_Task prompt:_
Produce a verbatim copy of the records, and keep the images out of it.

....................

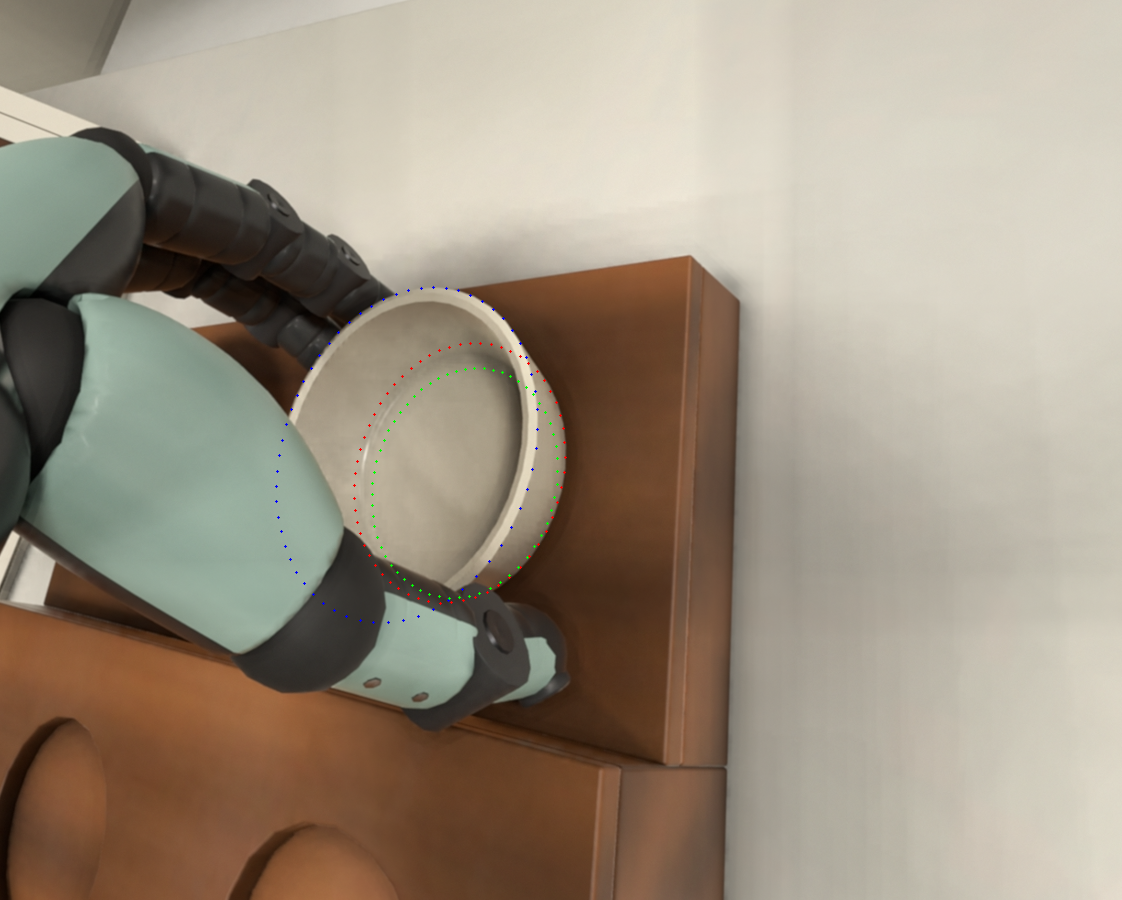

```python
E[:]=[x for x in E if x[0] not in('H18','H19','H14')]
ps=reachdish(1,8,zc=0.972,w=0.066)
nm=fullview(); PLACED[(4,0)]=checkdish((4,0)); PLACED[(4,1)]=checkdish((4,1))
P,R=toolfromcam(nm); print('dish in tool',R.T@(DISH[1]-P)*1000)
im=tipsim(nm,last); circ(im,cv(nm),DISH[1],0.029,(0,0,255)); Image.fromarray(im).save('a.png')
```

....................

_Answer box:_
```python
E[:]=[x for x in E if x[0] not in('H18','H19','H14')]
ps=reachdish(1,8,zc=0.972,w=0.066)
nm=fullview(); PLACED[(4,0)]=checkdish((4,0)); PLACED[(4,1)]=checkdish((4,1))
P,R=toolfromcam(nm); print('dish in tool',R.T@(DISH[1]-P)*1000)
im=tipsim(nm,last); circ(im,cv(nm),DISH[1],0.029,(0,0,255)); Image.fromarray(im).save('a.png')
```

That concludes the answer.